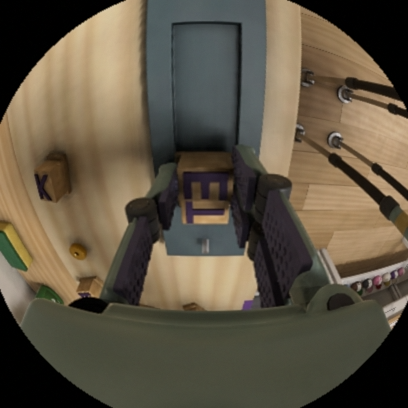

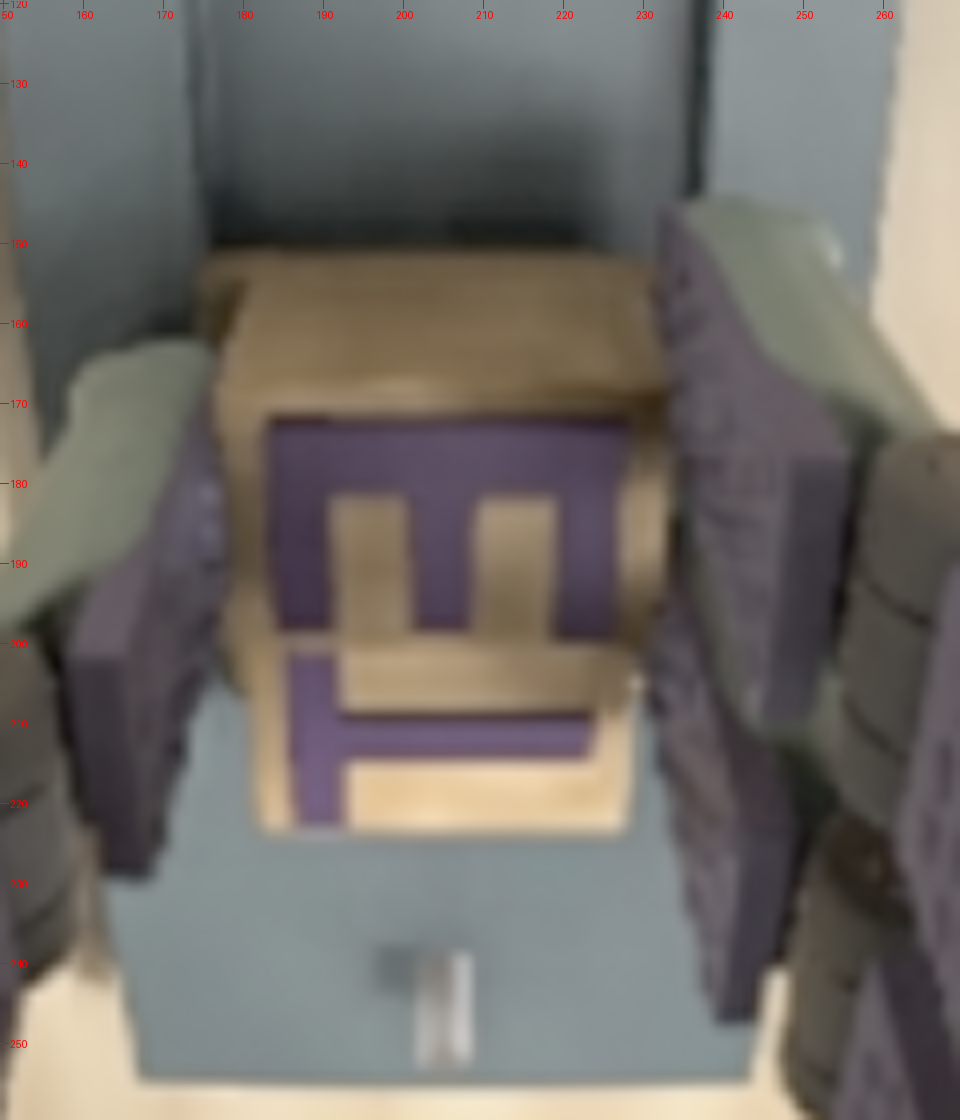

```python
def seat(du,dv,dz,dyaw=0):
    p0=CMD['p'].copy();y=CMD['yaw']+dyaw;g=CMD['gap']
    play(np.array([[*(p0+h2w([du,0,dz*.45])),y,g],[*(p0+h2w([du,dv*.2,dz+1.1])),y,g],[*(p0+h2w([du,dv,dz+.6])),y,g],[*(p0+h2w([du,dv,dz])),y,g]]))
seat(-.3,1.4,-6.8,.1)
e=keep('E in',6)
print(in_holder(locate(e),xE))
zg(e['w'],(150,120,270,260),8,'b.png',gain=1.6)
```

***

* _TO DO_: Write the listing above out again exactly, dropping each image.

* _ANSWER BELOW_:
```python
def seat(du,dv,dz,dyaw=0):
    p0=CMD['p'].copy();y=CMD['yaw']+dyaw;g=CMD['gap']
    play(np.array([[*(p0+h2w([du,0,dz*.45])),y,g],[*(p0+h2w([du,dv*.2,dz+1.1])),y,g],[*(p0+h2w([du,dv,dz+.6])),y,g],[*(p0+h2w([du,dv,dz])),y,g]]))
seat(-.3,1.4,-6.8,.1)
e=keep('E in',6)
print(in_holder(locate(e),xE))
zg(e['w'],(150,120,270,260),8,'b.png',gain=1.6)
```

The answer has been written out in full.